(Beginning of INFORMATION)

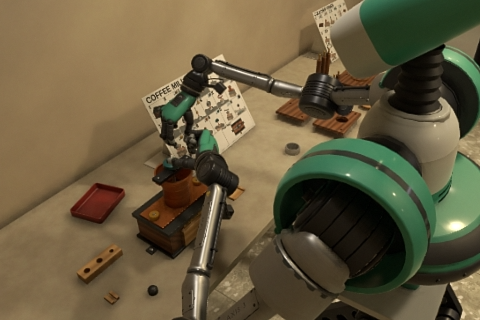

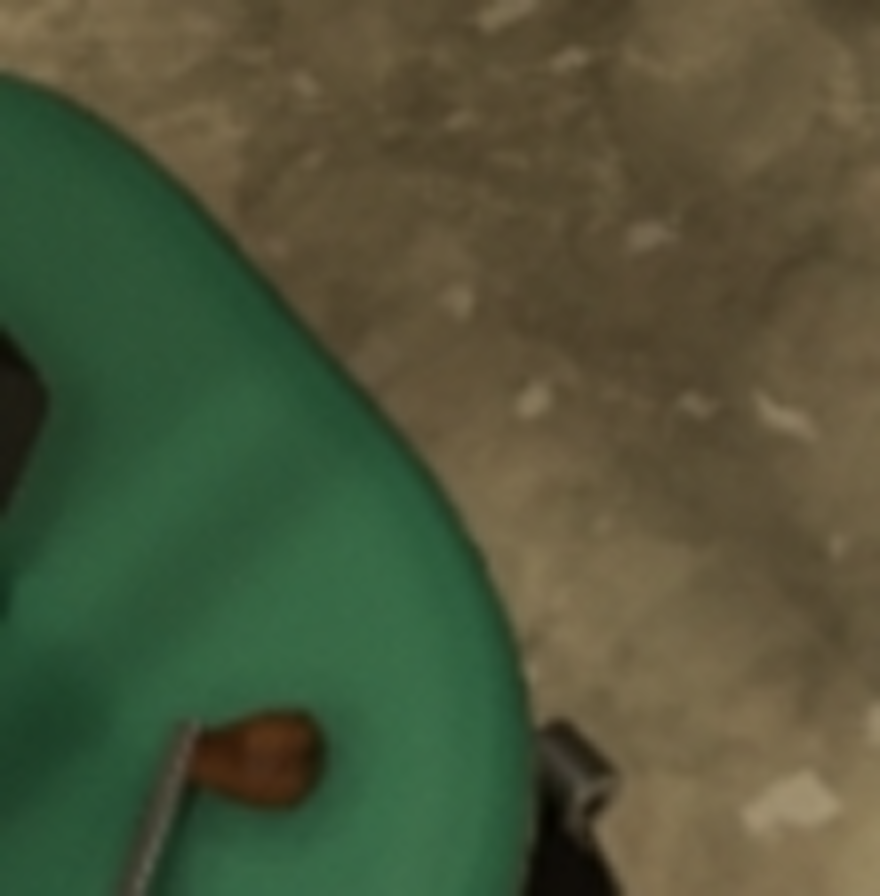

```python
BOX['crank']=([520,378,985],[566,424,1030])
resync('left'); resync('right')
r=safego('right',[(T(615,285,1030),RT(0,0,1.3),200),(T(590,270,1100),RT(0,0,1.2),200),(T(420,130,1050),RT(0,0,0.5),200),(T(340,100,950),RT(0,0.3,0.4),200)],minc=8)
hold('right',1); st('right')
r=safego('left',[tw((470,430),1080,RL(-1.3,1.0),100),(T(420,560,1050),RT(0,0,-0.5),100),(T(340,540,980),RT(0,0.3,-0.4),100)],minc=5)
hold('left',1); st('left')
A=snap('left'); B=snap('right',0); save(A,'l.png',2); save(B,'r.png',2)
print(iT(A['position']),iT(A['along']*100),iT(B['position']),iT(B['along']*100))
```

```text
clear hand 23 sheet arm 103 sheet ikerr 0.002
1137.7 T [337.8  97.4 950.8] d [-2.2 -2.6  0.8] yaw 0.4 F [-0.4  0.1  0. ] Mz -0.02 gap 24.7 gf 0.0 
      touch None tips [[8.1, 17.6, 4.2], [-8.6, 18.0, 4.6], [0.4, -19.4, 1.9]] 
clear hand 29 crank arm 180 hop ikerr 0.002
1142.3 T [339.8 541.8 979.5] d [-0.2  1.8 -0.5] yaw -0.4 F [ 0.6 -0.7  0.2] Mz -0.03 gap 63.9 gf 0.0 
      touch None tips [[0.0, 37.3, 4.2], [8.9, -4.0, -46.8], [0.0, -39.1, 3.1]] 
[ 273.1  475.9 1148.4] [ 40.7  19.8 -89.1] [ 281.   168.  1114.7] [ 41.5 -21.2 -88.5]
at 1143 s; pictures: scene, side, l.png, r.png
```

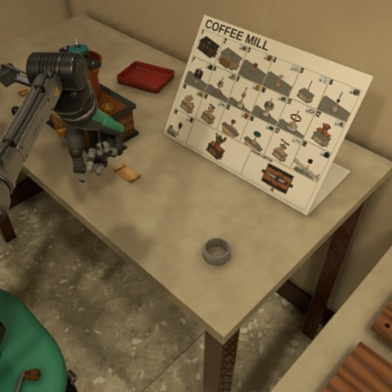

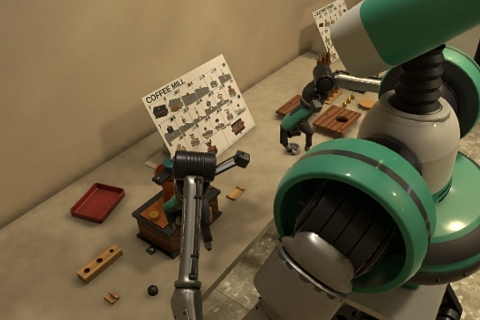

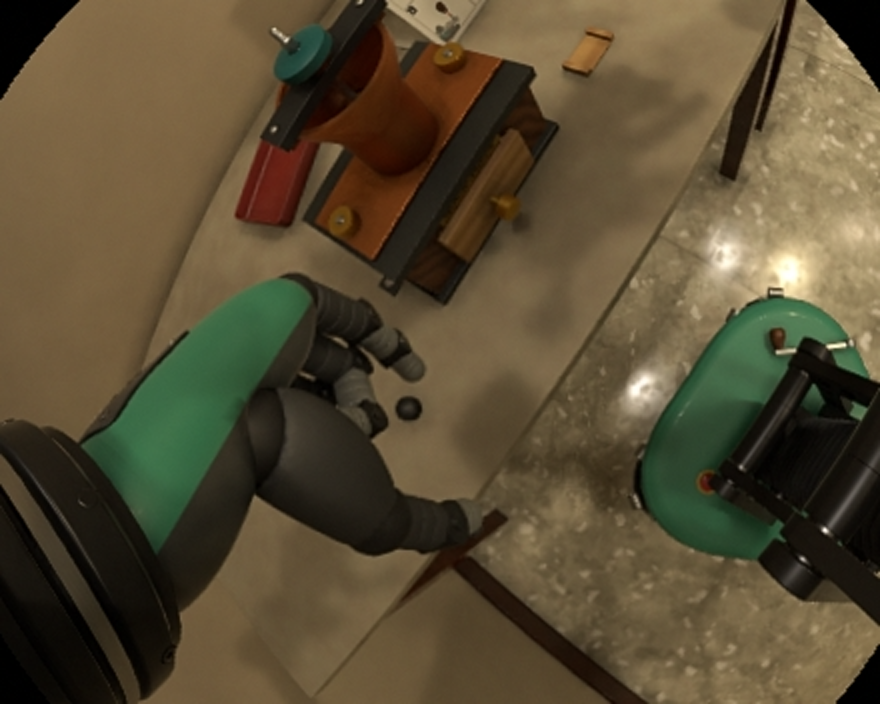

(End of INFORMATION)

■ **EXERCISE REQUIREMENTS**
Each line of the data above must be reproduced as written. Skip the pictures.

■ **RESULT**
```python
BOX['crank']=([520,378,985],[566,424,1030])
resync('left'); resync('right')
r=safego('right',[(T(615,285,1030),RT(0,0,1.3),200),(T(590,270,1100),RT(0,0,1.2),200),(T(420,130,1050),RT(0,0,0.5),200),(T(340,100,950),RT(0,0.3,0.4),200)],minc=8)
hold('right',1); st('right')
r=safego('left',[tw((470,430),1080,RL(-1.3,1.0),100),(T(420,560,1050),RT(0,0,-0.5),100),(T(340,540,980),RT(0,0.3,-0.4),100)],minc=5)
hold('left',1); st('left')
A=snap('left'); B=snap('right',0); save(A,'l.png',2); save(B,'r.png',2)
print(iT(A['position']),iT(A['along']*100),iT(B['position']),iT(B['along']*100))
```

```text
clear hand 23 sheet arm 103 sheet ikerr 0.002
1137.7 T [337.8  97.4 950.8] d [-2.2 -2.6  0.8] yaw 0.4 F [-0.4  0.1  0. ] Mz -0.02 gap 24.7 gf 0.0 
      touch None tips [[8.1, 17.6, 4.2], [-8.6, 18.0, 4.6], [0.4, -19.4, 1.9]] 
clear hand 29 crank arm 180 hop ikerr 0.002
1142.3 T [339.8 541.8 979.5] d [-0.2  1.8 -0.5] yaw -0.4 F [ 0.6 -0.7  0.2] Mz -0.03 gap 63.9 gf 0.0 
      touch None tips [[0.0, 37.3, 4.2], [8.9, -4.0, -46.8], [0.0, -39.1, 3.1]] 
[ 273.1  475.9 1148.4] [ 40.7  19.8 -89.1] [ 281.   168.  1114.7] [ 41.5 -21.2 -88.5]
at 1143 s; pictures: scene, side, l.png, r.png
```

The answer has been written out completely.